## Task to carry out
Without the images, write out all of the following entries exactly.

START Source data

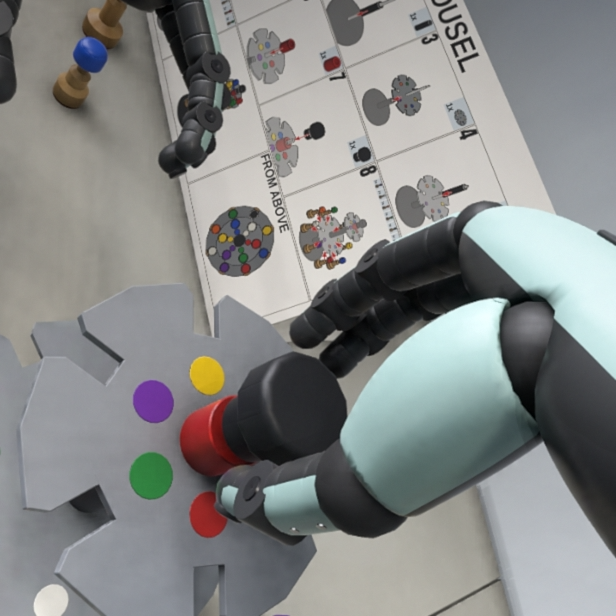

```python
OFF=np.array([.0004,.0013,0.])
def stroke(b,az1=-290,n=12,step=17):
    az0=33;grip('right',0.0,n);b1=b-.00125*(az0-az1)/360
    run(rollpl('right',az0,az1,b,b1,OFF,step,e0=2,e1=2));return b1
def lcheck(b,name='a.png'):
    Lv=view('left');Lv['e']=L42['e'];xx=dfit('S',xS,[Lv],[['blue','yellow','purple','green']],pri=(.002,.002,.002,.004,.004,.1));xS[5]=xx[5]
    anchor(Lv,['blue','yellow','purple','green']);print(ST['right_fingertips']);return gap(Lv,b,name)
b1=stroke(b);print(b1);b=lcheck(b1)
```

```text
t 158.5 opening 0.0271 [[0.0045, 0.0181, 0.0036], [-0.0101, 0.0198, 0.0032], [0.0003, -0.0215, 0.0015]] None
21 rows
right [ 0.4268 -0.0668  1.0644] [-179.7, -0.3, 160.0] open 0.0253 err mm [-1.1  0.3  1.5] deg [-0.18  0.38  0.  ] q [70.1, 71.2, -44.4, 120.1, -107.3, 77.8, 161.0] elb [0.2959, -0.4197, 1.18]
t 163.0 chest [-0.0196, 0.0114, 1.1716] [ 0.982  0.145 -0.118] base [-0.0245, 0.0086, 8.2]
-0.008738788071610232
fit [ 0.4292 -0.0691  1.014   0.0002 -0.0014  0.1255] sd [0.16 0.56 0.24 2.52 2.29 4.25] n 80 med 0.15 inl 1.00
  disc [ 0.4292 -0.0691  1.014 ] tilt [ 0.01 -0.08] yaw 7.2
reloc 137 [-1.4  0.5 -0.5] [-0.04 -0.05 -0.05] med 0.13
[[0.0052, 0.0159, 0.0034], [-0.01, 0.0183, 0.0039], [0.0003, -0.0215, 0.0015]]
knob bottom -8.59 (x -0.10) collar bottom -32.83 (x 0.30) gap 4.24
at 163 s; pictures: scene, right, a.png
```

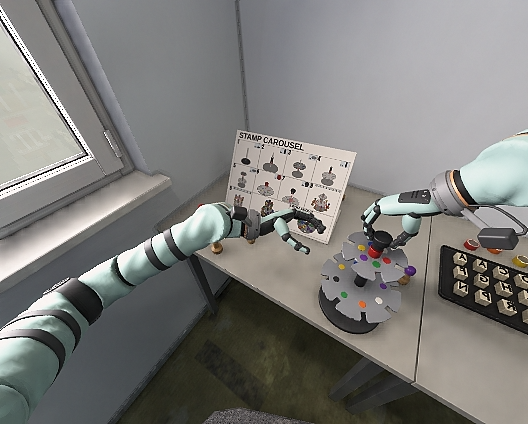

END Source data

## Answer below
```python
OFF=np.array([.0004,.0013,0.])
def stroke(b,az1=-290,n=12,step=17):
    az0=33;grip('right',0.0,n);b1=b-.00125*(az0-az1)/360
    run(rollpl('right',az0,az1,b,b1,OFF,step,e0=2,e1=2));return b1
def lcheck(b,name='a.png'):
    Lv=view('left');Lv['e']=L42['e'];xx=dfit('S',xS,[Lv],[['blue','yellow','purple','green']],pri=(.002,.002,.002,.004,.004,.1));xS[5]=xx[5]
    anchor(Lv,['blue','yellow','purple','green']);print(ST['right_fingertips']);return gap(Lv,b,name)
b1=stroke(b);print(b1);b=lcheck(b1)
```

```text
t 158.5 opening 0.0271 [[0.0045, 0.0181, 0.0036], [-0.0101, 0.0198, 0.0032], [0.0003, -0.0215, 0.0015]] None
21 rows
right [ 0.4268 -0.0668  1.0644] [-179.7, -0.3, 160.0] open 0.0253 err mm [-1.1  0.3  1.5] deg [-0.18  0.38  0.  ] q [70.1, 71.2, -44.4, 120.1, -107.3, 77.8, 161.0] elb [0.2959, -0.4197, 1.18]
t 163.0 chest [-0.0196, 0.0114, 1.1716] [ 0.982  0.145 -0.118] base [-0.0245, 0.0086, 8.2]
-0.008738788071610232
fit [ 0.4292 -0.0691  1.014   0.0002 -0.0014  0.1255] sd [0.16 0.56 0.24 2.52 2.29 4.25] n 80 med 0.15 inl 1.00
  disc [ 0.4292 -0.0691  1.014 ] tilt [ 0.01 -0.08] yaw 7.2
reloc 137 [-1.4  0.5 -0.5] [-0.04 -0.05 -0.05] med 0.13
[[0.0052, 0.0159, 0.0034], [-0.01, 0.0183, 0.0039], [0.0003, -0.0215, 0.0015]]
knob bottom -8.59 (x -0.10) collar bottom -32.83 (x 0.30) gap 4.24
at 163 s; pictures: scene, right, a.png
```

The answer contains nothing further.